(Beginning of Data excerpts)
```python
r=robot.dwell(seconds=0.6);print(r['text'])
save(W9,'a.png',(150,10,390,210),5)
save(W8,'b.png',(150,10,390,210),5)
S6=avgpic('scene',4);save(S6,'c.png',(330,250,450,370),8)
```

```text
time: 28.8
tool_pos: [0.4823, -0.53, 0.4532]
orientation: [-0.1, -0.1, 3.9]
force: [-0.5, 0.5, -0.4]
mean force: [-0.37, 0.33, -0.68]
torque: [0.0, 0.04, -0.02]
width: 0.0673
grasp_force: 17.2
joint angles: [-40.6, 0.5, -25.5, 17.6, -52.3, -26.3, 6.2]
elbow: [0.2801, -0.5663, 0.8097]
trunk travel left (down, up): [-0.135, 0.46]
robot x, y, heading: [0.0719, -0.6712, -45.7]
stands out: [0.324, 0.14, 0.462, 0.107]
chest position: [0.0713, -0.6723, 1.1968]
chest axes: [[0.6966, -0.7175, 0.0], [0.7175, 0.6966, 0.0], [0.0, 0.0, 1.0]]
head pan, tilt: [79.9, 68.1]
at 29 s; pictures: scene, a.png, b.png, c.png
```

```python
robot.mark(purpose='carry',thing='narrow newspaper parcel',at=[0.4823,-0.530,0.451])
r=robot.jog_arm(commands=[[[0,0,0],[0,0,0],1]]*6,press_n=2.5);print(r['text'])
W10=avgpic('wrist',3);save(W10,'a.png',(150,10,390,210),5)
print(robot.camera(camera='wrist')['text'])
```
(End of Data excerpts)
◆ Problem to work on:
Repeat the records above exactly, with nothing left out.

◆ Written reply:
```python
r=robot.dwell(seconds=0.6);print(r['text'])
save(W9,'a.png',(150,10,390,210),5)
save(W8,'b.png',(150,10,390,210),5)
S6=avgpic('scene',4);save(S6,'c.png',(330,250,450,370),8)
```

```text
time: 28.8
tool_pos: [0.4823, -0.53, 0.4532]
orientation: [-0.1, -0.1, 3.9]
force: [-0.5, 0.5, -0.4]
mean force: [-0.37, 0.33, -0.68]
torque: [0.0, 0.04, -0.02]
width: 0.0673
grasp_force: 17.2
joint angles: [-40.6, 0.5, -25.5, 17.6, -52.3, -26.3, 6.2]
elbow: [0.2801, -0.5663, 0.8097]
trunk travel left (down, up): [-0.135, 0.46]
robot x, y, heading: [0.0719, -0.6712, -45.7]
stands out: [0.324, 0.14, 0.462, 0.107]
chest position: [0.0713, -0.6723, 1.1968]
chest axes: [[0.6966, -0.7175, 0.0], [0.7175, 0.6966, 0.0], [0.0, 0.0, 1.0]]
head pan, tilt: [79.9, 68.1]
at 29 s; pictures: scene, a.png, b.png, c.png
```

```python
robot.mark(purpose='carry',thing='narrow newspaper parcel',at=[0.4823,-0.530,0.451])
r=robot.jog_arm(commands=[[[0,0,0],[0,0,0],1]]*6,press_n=2.5);print(r['text'])
W10=avgpic('wrist',3);save(W10,'a.png',(150,10,390,210),5)
print(robot.camera(camera='wrist')['text'])
```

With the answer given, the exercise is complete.